In my neighborhood on the Upper East Side, which I have embraced as home after 10 years, I walk around and see the businesses impacted by this. The Key Food has become even more of a hub for the community than usual, trying to keep up with the demand for food and household items.
Then there is my local watering hole, Reif's Tavern, which has sadly closed. This has only happened three times in the third-generation family-owned bar's history. It opened in 1942. The other two times were when the first- and second-generation owners died. Reif's plays an important role in the neighborhood as a place where people congregate, talk, celebrate, even remember those no longer with us. It will be missed in the months ahead as a second home for Yorkvillians. I trust they will survive, and there will be one hell of a party when they open the door again. Until then, I hope my friends who own and work at the bar and others impacted around the neighborhood will be OK.
I'm going to keep trying to do what I do: look for the positive stories and celebrate what we have rather than lamenting on what we have lost. This is serious business and nothing most of us have ever experienced before. I remember the days after 9/11 when I covered funeral after funeral and the city was covered in a shroud of sadness.

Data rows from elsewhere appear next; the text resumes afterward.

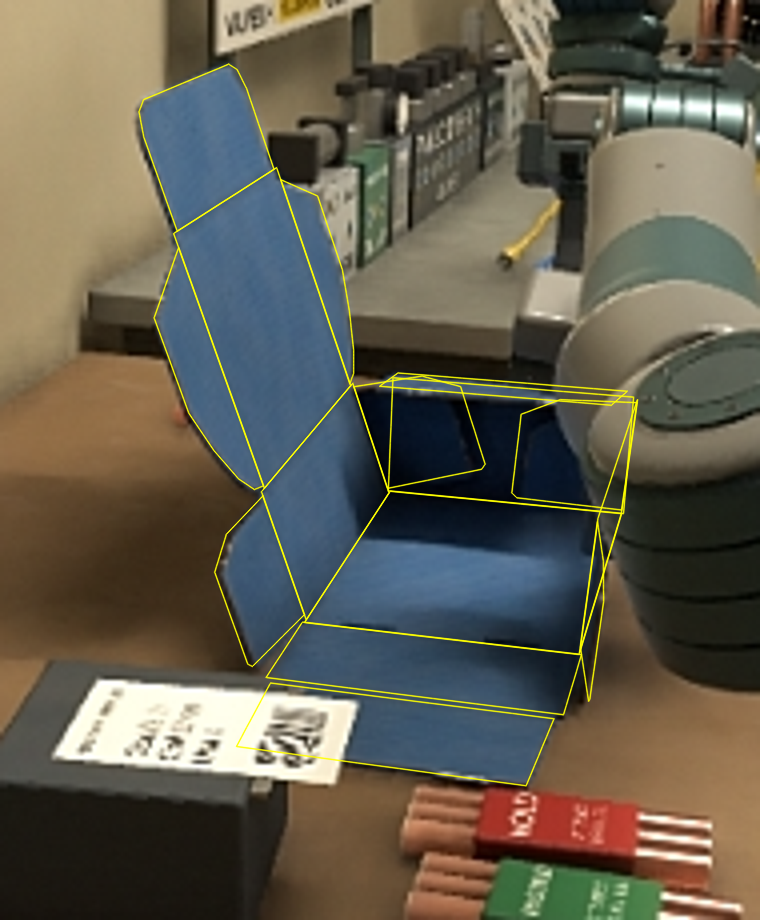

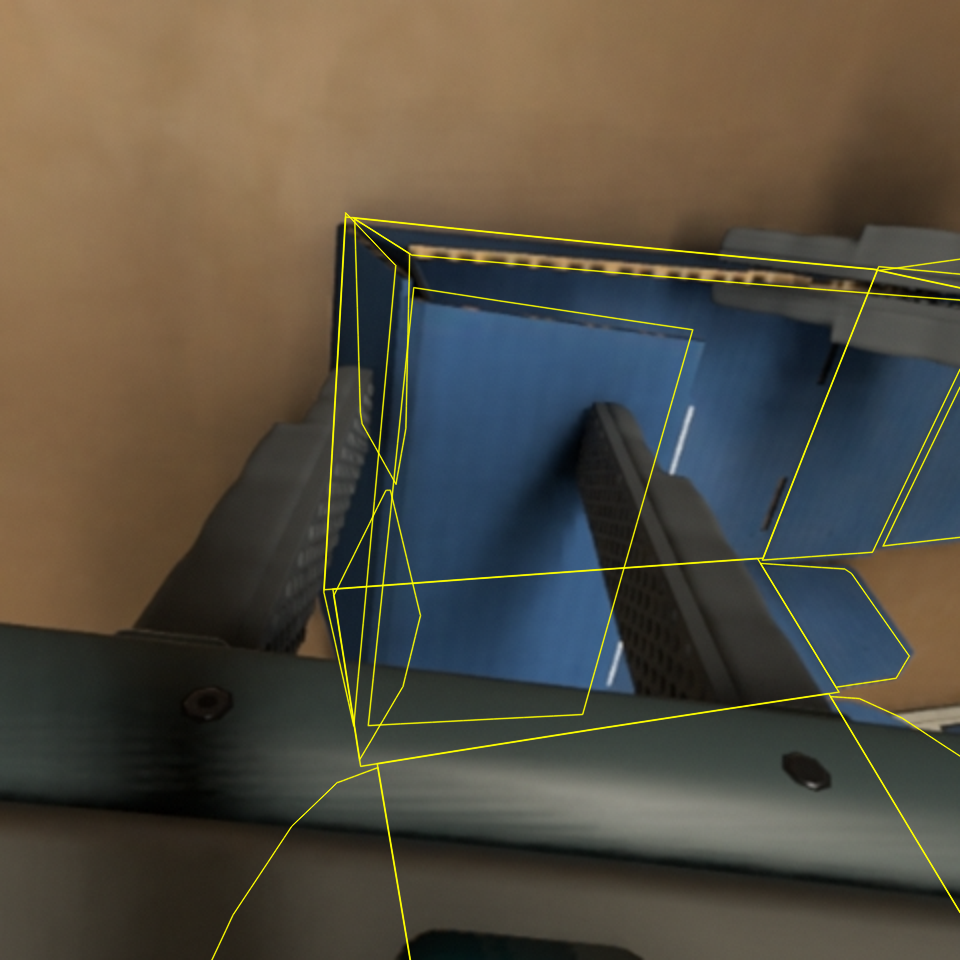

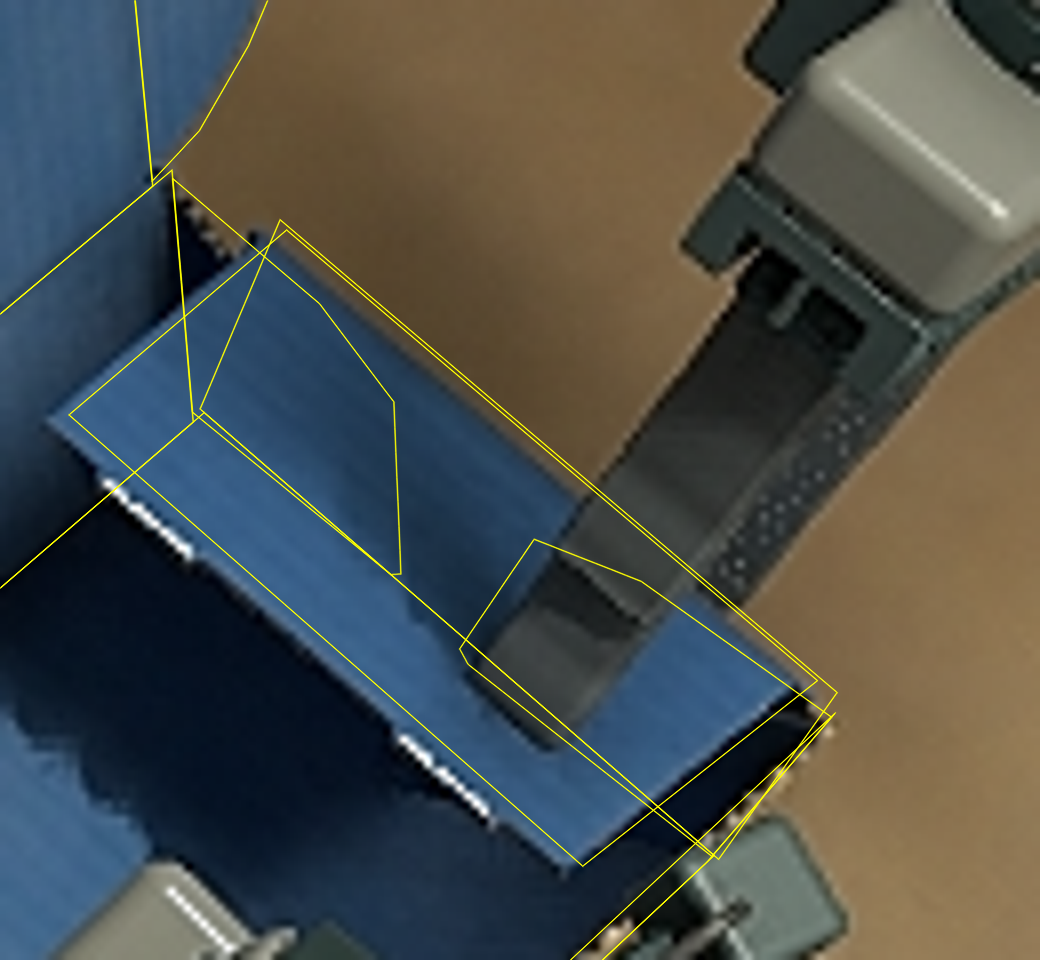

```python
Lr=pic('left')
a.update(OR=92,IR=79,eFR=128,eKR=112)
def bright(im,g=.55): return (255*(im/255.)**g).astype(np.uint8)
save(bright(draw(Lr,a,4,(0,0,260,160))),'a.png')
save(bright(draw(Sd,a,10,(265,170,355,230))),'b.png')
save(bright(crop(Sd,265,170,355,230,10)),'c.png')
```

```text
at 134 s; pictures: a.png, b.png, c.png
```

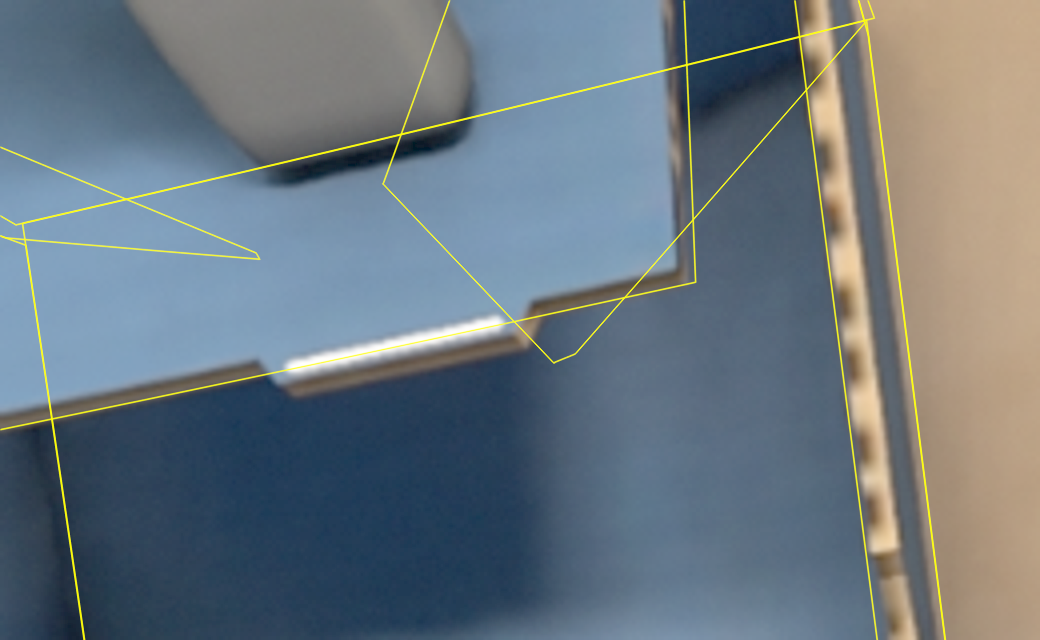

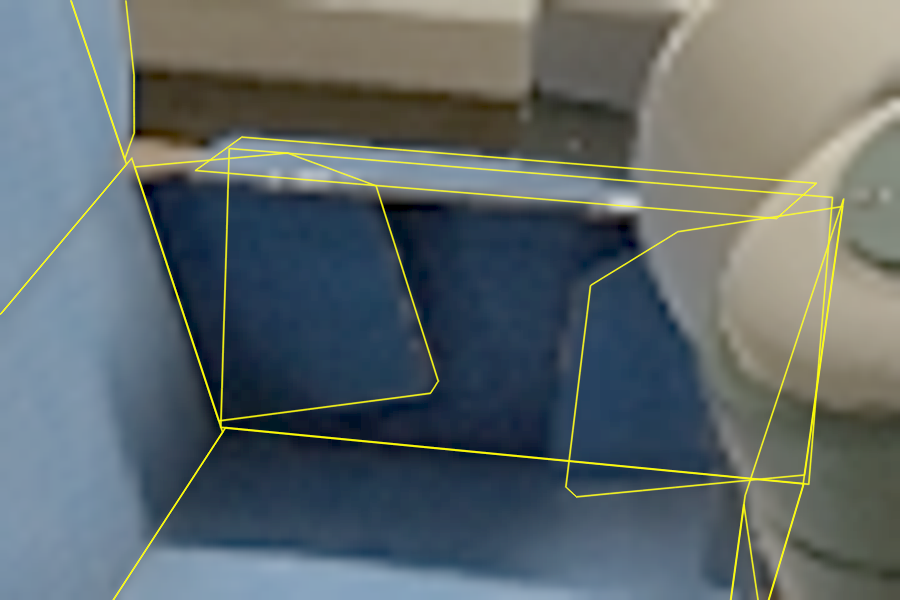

I remember thinking that it would never end, and to some extent it didn't, with the number of 9/11-related illnesses many first responders suffer from.
Once again, I am hoping for a light at the end of the tunnel. A day when my son can go back to school, high five a teammate in a Little League game. I want to go grab a beer and BS and play the jukebox. That time will come again. Until then, me and my family are holding on as tight as we can to each other, trying not to eat too much junk food, and trying to remember as Ray Davies of The Kinks once wrote, "Follow all the doubt and sadness, I know that better things are on the way."